Most of the instructions in this guide are specific to AWS setup rather than zymtrace itself. We've documented our own experience setting up AWS Aurora with EKS to make it easier for users who want to use this configuration. The zymtrace-specific configuration is minimal - it's primarily about connecting to your PostgreSQL database once it's properly configured in AWS.
This guide covers setting up AWS Aurora PostgreSQL with IAM authentication for zymtrace on Amazon EKS.
Prerequisites​
- AWS EKS cluster with OIDC provider configured
- Aurora PostgreSQL cluster with IAM authentication enabled
- IAM role with RDS connect permissions
- Kubernetes service account annotated with IAM role ARN
Setup Steps​
Step 1: Enable IAM Authentication on Aurora​
Enable IAM database authentication on your Aurora PostgreSQL cluster:
aws rds modify-db-cluster \
--db-cluster-identifier your-aurora-cluster \
--enable-iam-database-authentication
Or via the AWS Console:
- Navigate to RDS → Databases → Your Aurora Cluster
- Modify → Additional configuration → Database authentication
- Enable "IAM database authentication"
Step 2: Create Database User and Configure Permissions​
Connect to Aurora using the master user and create the IAM-enabled database user.
There are two approaches for setting up database permissions, depending on whether you want to use automatic database creation or manual database creation.
Option 1: Using autoCreateDBs Mode​
If you plan to use autoCreateDBs: true in your Helm configuration, you only need to grant the CREATEDB permission.
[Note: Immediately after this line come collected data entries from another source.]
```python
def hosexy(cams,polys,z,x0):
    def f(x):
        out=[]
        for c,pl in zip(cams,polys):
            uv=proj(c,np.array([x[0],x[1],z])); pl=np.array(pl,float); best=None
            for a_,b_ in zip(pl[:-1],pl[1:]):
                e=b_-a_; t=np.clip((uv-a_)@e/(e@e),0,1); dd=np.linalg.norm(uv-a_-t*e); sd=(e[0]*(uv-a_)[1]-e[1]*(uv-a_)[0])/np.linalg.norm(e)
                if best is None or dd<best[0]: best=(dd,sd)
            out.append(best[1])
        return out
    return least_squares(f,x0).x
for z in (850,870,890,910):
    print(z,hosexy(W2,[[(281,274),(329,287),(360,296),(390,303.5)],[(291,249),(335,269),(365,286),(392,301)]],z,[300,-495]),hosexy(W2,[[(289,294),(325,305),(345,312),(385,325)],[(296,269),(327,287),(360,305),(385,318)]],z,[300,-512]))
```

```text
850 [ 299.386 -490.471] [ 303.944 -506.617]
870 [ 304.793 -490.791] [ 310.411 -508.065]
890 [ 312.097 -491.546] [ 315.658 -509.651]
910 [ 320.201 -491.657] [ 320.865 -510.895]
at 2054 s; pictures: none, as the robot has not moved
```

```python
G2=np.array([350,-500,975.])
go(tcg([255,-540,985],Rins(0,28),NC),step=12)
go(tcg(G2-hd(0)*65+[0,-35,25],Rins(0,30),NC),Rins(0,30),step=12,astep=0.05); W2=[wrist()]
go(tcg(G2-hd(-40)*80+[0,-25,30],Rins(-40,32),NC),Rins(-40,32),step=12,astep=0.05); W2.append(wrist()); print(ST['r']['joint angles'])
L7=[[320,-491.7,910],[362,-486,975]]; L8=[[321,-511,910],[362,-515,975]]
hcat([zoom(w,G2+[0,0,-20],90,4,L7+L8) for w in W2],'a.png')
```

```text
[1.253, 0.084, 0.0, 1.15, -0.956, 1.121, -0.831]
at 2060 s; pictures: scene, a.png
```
The required databases will be created automatically by zymtrace on startup.
-- Create IAM database user with CREATEDB permission
CREATE USER zymtrace_user LOGIN CREATEDB;
GRANT rds_iam TO zymtrace_user;
Option 2: Manual Database Creation​
If you prefer to create the databases manually (using autoCreateDBs: false), follow these steps:
-- Create IAM database user
CREATE USER zymtrace_user LOGIN;
GRANT rds_iam TO zymtrace_user;
-- Create the three required databases
CREATE DATABASE zymtrace_identity;
CREATE DATABASE zymtrace_symdb;
CREATE DATABASE zymtrace_web;
-- Grant all privileges on databases
GRANT ALL PRIVILEGES ON DATABASE zymtrace_identity TO zymtrace_user;
GRANT ALL PRIVILEGES ON DATABASE zymtrace_symdb TO zymtrace_user;
GRANT ALL PRIVILEGES ON DATABASE zymtrace_web TO zymtrace_user;
Grant schema privileges for each database:
-- For zymtrace_identity database
\c zymtrace_identity
GRANT ALL ON SCHEMA public TO zymtrace_user;
ALTER DEFAULT PRIVILEGES IN SCHEMA public GRANT ALL ON TABLES TO zymtrace_user;
ALTER DEFAULT PRIVILEGES IN SCHEMA public GRANT ALL ON SEQUENCES TO zymtrace_user;
-- Repeat for zymtrace_symdb and zymtrace_web
\c zymtrace_symdb
GRANT ALL ON SCHEMA public TO zymtrace_user;
ALTER DEFAULT PRIVILEGES IN SCHEMA public GRANT ALL ON TABLES TO zymtrace_user;
ALTER DEFAULT PRIVILEGES IN SCHEMA public GRANT ALL ON SEQUENCES TO zymtrace_user;
\c zymtrace_web
GRANT ALL ON SCHEMA public TO zymtrace_user;
ALTER DEFAULT PRIVILEGES IN SCHEMA public GRANT ALL ON TABLES TO zymtrace_user;
ALTER DEFAULT PRIVILEGES IN SCHEMA public GRANT ALL ON SEQUENCES TO zymtrace_user;
The database user needs ALL privileges on the schema for migrations to work properly. The ALTER DEFAULT PRIVILEGES commands ensure that future tables and sequences created by zymtrace will have the correct permissions.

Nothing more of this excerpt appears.